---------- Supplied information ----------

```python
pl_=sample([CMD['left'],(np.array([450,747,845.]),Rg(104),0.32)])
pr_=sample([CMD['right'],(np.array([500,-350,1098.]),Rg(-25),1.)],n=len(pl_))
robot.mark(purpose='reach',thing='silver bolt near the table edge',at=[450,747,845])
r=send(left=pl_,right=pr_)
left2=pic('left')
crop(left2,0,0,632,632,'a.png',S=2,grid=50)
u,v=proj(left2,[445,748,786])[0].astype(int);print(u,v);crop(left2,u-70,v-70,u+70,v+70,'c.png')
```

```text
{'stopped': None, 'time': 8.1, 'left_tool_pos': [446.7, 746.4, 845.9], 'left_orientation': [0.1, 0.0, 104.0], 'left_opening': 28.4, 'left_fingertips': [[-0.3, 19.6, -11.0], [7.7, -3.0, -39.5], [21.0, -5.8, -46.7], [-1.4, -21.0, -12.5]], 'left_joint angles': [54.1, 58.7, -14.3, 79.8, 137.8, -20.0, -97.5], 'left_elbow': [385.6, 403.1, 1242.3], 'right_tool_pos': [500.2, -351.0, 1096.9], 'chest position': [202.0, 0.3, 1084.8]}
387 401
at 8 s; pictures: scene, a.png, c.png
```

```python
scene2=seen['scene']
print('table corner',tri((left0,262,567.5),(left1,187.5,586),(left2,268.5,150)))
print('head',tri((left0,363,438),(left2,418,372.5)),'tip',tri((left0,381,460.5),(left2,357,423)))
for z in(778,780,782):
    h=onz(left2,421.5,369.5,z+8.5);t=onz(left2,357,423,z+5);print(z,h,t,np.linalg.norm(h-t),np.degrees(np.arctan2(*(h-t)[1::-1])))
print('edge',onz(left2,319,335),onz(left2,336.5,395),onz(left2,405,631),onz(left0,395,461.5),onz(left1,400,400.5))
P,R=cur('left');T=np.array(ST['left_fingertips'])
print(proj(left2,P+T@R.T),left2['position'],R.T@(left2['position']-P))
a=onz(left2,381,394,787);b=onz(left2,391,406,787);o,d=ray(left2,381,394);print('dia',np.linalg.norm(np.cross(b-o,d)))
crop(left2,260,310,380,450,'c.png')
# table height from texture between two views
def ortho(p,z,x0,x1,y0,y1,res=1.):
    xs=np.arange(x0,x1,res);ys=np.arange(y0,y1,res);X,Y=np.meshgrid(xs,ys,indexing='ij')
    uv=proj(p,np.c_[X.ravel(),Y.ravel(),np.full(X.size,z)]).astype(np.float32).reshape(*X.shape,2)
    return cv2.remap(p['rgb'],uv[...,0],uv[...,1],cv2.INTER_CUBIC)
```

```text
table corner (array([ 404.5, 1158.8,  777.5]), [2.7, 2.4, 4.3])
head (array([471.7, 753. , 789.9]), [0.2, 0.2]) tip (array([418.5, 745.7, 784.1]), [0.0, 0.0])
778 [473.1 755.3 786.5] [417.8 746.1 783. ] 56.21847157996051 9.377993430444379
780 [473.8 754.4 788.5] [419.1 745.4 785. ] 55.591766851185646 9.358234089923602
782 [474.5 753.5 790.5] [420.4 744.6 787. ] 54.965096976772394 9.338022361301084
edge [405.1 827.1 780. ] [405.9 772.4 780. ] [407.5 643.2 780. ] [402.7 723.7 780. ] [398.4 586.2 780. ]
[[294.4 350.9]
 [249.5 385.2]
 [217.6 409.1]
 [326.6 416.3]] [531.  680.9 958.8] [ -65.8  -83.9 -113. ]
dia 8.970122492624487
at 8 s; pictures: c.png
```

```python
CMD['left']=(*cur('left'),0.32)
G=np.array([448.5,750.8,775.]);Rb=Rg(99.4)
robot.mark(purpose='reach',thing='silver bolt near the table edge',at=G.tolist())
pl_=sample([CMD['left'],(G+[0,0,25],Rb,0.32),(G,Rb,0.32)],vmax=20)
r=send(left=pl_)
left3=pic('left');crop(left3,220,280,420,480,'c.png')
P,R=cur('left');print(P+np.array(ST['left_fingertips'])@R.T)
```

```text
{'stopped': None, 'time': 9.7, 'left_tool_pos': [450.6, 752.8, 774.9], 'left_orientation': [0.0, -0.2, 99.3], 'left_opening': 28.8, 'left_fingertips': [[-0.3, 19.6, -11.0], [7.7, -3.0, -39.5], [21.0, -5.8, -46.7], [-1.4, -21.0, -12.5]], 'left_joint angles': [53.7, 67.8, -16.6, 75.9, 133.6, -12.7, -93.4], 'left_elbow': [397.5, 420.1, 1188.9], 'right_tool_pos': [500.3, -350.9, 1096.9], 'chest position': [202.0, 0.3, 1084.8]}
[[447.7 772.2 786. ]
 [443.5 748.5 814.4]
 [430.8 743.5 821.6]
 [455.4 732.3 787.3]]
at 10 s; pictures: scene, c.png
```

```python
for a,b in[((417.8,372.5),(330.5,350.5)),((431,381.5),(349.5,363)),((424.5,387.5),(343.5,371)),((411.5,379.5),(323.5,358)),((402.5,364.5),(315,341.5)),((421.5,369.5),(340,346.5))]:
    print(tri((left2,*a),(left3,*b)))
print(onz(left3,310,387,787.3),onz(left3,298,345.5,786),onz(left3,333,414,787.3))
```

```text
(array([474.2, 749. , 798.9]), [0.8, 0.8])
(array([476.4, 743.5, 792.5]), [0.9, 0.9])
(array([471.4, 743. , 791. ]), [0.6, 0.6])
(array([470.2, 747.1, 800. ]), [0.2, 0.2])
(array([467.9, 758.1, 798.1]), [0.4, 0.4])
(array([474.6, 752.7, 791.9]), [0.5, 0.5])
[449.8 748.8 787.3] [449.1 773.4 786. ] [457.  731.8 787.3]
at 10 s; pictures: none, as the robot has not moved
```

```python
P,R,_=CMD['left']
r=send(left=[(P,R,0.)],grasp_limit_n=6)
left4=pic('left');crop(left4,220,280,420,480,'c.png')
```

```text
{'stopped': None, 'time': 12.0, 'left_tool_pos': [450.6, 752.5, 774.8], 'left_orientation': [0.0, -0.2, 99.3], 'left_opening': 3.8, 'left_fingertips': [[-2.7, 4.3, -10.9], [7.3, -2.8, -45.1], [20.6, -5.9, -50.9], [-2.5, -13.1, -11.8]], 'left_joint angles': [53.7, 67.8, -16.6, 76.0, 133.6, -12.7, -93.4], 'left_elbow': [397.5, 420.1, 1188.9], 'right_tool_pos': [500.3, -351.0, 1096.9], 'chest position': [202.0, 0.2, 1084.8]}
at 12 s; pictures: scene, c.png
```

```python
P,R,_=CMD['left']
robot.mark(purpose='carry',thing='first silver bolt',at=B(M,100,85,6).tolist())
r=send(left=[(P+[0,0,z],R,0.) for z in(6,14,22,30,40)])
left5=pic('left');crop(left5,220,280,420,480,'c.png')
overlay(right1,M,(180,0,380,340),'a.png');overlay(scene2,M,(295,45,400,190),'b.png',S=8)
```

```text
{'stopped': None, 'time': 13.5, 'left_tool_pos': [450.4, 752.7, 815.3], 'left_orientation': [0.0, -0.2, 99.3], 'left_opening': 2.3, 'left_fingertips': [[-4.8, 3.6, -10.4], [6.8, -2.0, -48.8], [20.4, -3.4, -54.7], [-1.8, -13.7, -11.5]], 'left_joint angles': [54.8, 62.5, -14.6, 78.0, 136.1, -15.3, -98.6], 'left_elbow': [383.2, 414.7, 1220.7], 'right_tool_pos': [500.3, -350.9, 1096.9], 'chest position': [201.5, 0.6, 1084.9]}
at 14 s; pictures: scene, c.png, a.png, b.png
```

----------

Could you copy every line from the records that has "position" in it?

{'stopped': None, 'time': 8.1, 'left_tool_pos': [446.7, 746.4, 845.9], 'left_orientation': [0.1, 0.0, 104.0], 'left_opening': 28.4, 'left_fingertips': [[-0.3, 19.6, -11.0], [7.7, -3.0, -39.5], [21.0, -5.8, -46.7], [-1.4, -21.0, -12.5]], 'left_joint angles': [54.1, 58.7, -14.3, 79.8, 137.8, -20.0, -97.5], 'left_elbow': [385.6, 403.1, 1242.3], 'right_tool_pos': [500.2, -351.0, 1096.9], 'chest position': [202.0, 0.3, 1084.8]}
print(proj(left2,P+T@R.T),left2['position'],R.T@(left2['position']-P))
{'stopped': None, 'time': 9.7, 'left_tool_pos': [450.6, 752.8, 774.9], 'left_orientation': [0.0, -0.2, 99.3], 'left_opening': 28.8, 'left_fingertips': [[-0.3, 19.6, -11.0], [7.7, -3.0, -39.5], [21.0, -5.8, -46.7], [-1.4, -21.0, -12.5]], 'left_joint angles': [53.7, 67.8, -16.6, 75.9, 133.6, -12.7, -93.4], 'left_elbow': [397.5, 420.1, 1188.9], 'right_tool_pos': [500.3, -350.9, 1096.9], 'chest position': [202.0, 0.3, 1084.8]}
{'stopped': None, 'time': 12.0, 'left_tool_pos': [450.6, 752.5, 774.8], 'left_orientation': [0.0, -0.2, 99.3], 'left_opening': 3.8, 'left_fingertips': [[-2.7, 4.3, -10.9], [7.3, -2.8, -45.1], [20.6, -5.9, -50.9], [-2.5, -13.1, -11.8]], 'left_joint angles': [53.7, 67.8, -16.6, 76.0, 133.6, -12.7, -93.4], 'left_elbow': [397.5, 420.1, 1188.9], 'right_tool_pos': [500.3, -351.0, 1096.9], 'chest position': [202.0, 0.2, 1084.8]}
{'stopped': None, 'time': 13.5, 'left_tool_pos': [450.4, 752.7, 815.3], 'left_orientation': [0.0, -0.2, 99.3], 'left_opening': 2.3, 'left_fingertips': [[-4.8, 3.6, -10.4], [6.8, -2.0, -48.8], [20.4, -3.4, -54.7], [-1.8, -13.7, -11.5]], 'left_joint angles': [54.8, 62.5, -14.6, 78.0, 136.1, -15.3, -98.6], 'left_elbow': [383.2, 414.7, 1220.7], 'right_tool_pos': [500.3, -350.9, 1096.9], 'chest position': [201.5, 0.6, 1084.9]}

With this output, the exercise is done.